Watch Swan Lake ENB’s latest Ballet on Demand and see how it deserves applause and cheers in Liverpool

United KingdomUnited Kingdom English National Ballet’s Swan Lake: Dancers of English National Ballet, English National Ballet Philharmonic / Gavin Sutherland (conductor). Filmed at the Liverpool Empire on 21.11.2018 and available to rent through Ballet on Demand (click here) from 1.2.2021. (JO’D)
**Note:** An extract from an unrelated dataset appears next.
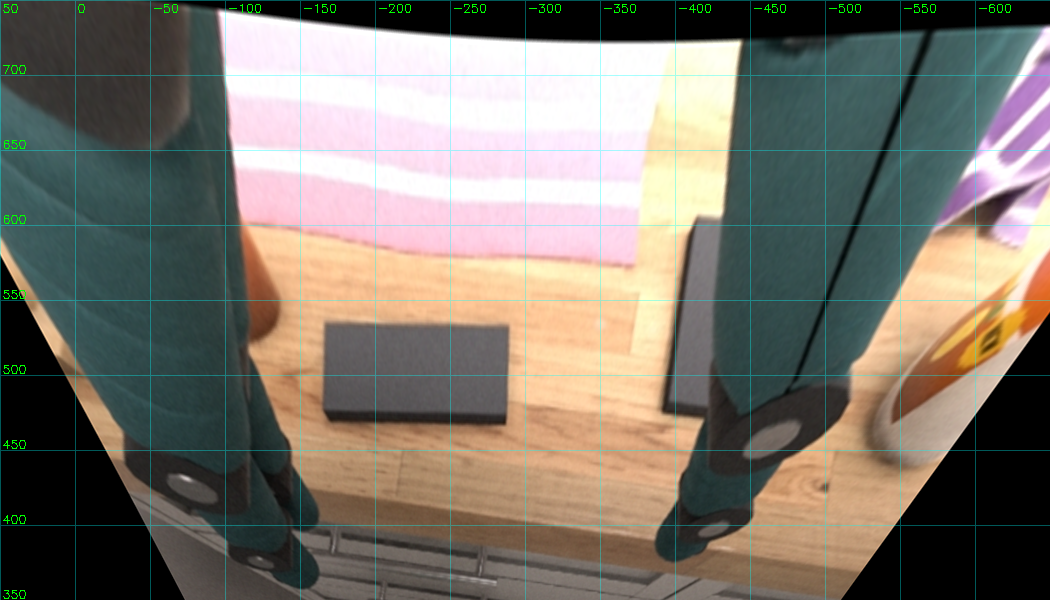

Jurgita Dronina (Odette) and Isaac Hernández (Siegfried) © Laurent Liotardo

Production:
Music – Pyotr Ilych Tchaikovsky
Choreography – Derek Deane (after Marius Petipa and Lev Ivanov)
Additional choreography – Frederick Ashton
Design – Peter Farmer
Lighting – Howard Harrison

Cast included:
Prince Siegfried – Isaac Hernández
The Queen – Jane Haworth
Odette/Odile – Jurgita Dronina
Rothbart – James Streeter

I liked Derek Deane’s production of Swan Lake when English National Ballet brought it to the London Coliseum in 2015 and 2019. I liked it in this film of a performance in Liverpool in 2018. Jurgita Dronina is delicately troubled as Odette, delicately seductive as Odile. It is in her arms that you see it. Isaac Hernández (Prince Siegfried), who I knew excelled in tours en l’air (in Le Corsaire), looks at her with longing and partners her attentively. Around them in the lakeside acts, the women of the English National Ballet corps de ballet frame and echo everything that Odile is feeling as if they were feeling it themselves.

The large-scale dances in the palace, Polonaise, Czardas, Mazurka, are crisply performed (and perfectly accompanied as ever by Gavin Sutherland and the English National Ballet Philharmonic). They have been known to drag. The Act I Pas de Trois has an airy charm. Daniel McCormack is particularly strong and musical. It is only in his introspective pas seul at the end of this act that Isaac Hernández looks at all uncomfortable. This might be because the choreography is by Rudolf Nureyev and difficult to perform. It might be that this dancer’s broad-shouldered physique does not suit it.

Also, in the palace (in Act III) are a dance for six princesses, Katja Khaniukova among them; a vivacious pas de quatre or Spanish Dance, choreographed by Frederick Ashton, as its footwork shows; and a complex Neapolitan Dance that was originally a ‘gift of love’, according to Julie Kavanagh’s biography of Ashton, Secret Muses, to the dancer Alexander Grant. I may be mistaken, but I seem to remember this being even more complex in 2015 than it is now. Didn’t the two dancers, then, beat their tambourines behind each other backs? Is it a false memory, or did somebody re-choreograph Frederick Ashton?

James Streeter (Rothbart) and Jurgita Dronina (Odile) © Laurent Liotardo

‘I mean, like, Siegfried,’ a woman in the row behind me at the Coliseum in 2015 said to her friends in the second interval, ‘What an idiot!’ But in this performance, at least, Siegfried seems not to be completely to blame for being duped by Rothbart and Odile. On seeing him doubt her for a moment as she dances her dance of seduction, Odile confers with Rothbart then mimics, with her arms, Odette’s mournful gestures of Act I. In his brief moments of happiness after promising to marry Odile, the vulnerable Siegfried (we know he is from the Act I solo) seems carried away at finding his love requited more than anything else.

The ballet moves on to its tragic conclusion. Jurgita Dronina shows with great poignancy Odette’s forgiveness of Siegfried, and her decision to drown herself in the lake. The audience of this performance in Liverpool is never seen. It is only present in the film through its intermittent applause. As the curtain comes down on the dead Odile and the dead Siegfried moving across the sky, watched from below by the Swans, applause and cheers erupt.